[ih] ARPANET pioneer Jack Haverty says the internet was never finished

John Levine johnl at iecc.com
Wed Mar 2 20:03:21 PST 2022


It appears that Noel Chiappa via Internet-history <jnc at mercury.lcs.mit.edu> said:
>    > On Tue, Mar 1, 2022 at 8:46 PM Jack Haverty wrote:
>
>    > One that I used in the talk was TOS, i.e., how should routers (and TCPs)
>    > treat datagrams differently depending on their TOS values.
>
>I actually don't think that's that important any more (or multicast either).
>TOS is only realy important in a network with resource limitations, or very
>different service levels. We don't have those any more - those limitations
>have just been engineered away.

That's not it, they came up against the impenetrable barrier of a
business model. We understand how to price peering and transit of
traffic where all packets are the same, but nobody has any idea how
you do it where some packets are more valuable.

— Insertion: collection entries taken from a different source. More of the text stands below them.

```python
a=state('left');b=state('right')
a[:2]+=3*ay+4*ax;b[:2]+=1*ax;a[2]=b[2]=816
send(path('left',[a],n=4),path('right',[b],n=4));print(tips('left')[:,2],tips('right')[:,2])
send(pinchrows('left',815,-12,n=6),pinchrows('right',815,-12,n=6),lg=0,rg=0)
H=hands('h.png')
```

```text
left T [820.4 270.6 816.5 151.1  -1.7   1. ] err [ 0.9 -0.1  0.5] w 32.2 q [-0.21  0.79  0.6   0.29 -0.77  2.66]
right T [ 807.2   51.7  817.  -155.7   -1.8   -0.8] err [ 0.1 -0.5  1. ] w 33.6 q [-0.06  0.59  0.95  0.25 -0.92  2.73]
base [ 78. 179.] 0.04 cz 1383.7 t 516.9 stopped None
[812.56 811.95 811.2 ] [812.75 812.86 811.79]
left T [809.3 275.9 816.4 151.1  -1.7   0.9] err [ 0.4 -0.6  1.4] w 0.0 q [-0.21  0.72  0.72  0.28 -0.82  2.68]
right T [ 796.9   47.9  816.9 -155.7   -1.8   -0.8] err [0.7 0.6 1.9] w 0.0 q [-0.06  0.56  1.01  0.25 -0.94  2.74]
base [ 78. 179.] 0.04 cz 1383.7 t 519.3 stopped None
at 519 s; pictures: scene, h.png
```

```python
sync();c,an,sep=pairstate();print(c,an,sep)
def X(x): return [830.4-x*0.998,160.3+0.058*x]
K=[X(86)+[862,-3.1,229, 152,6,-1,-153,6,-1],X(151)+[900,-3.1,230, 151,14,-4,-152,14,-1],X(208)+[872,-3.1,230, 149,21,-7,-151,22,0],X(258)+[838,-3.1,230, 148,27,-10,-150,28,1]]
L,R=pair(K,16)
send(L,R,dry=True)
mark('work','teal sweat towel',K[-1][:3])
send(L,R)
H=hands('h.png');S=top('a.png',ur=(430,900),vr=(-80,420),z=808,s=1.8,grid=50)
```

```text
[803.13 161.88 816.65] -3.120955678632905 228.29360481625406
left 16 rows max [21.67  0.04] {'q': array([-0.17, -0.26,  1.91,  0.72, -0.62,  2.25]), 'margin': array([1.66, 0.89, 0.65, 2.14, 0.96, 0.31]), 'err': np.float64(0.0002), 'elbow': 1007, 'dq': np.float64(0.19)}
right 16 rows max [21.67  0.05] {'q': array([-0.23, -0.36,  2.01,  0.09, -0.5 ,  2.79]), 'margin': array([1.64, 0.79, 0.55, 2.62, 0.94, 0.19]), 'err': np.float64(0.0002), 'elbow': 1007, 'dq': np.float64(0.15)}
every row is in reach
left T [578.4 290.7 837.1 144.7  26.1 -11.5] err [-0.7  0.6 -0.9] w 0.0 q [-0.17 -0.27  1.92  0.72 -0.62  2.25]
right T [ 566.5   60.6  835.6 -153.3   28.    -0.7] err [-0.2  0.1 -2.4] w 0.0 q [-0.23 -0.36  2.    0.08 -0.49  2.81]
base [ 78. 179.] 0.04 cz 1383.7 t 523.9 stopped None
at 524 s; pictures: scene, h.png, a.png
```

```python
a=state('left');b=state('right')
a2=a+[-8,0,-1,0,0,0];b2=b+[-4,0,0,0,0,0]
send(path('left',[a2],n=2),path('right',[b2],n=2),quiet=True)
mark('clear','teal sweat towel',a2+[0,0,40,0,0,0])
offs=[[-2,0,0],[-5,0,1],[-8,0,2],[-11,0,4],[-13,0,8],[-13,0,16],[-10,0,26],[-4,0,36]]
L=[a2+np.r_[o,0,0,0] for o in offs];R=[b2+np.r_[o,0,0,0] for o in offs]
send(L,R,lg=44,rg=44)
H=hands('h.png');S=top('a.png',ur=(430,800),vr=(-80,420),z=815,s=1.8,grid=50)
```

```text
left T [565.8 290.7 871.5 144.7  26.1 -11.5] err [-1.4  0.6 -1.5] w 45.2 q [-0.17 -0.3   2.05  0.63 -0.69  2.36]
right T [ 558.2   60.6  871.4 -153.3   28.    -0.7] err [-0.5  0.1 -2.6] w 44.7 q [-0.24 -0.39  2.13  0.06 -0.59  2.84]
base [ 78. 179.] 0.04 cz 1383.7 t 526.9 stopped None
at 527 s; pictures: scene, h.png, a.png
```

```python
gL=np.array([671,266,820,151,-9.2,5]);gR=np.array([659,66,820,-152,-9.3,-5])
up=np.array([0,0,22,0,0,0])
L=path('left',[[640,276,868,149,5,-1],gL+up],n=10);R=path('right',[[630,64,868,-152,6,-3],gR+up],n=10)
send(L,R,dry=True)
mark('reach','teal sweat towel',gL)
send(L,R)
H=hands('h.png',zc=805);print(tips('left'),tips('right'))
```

I never figured out why multicast failed.  It is bizarre that people are dumping
cable service which has 100 channels multicast to all of the customers in favor
of point-to-point service where you frequently have a zillion people streaming
separate copies of the same thing, e.g., a football game.  We fake it with CDNs
that position servers inside retail networks but really, it's multicast.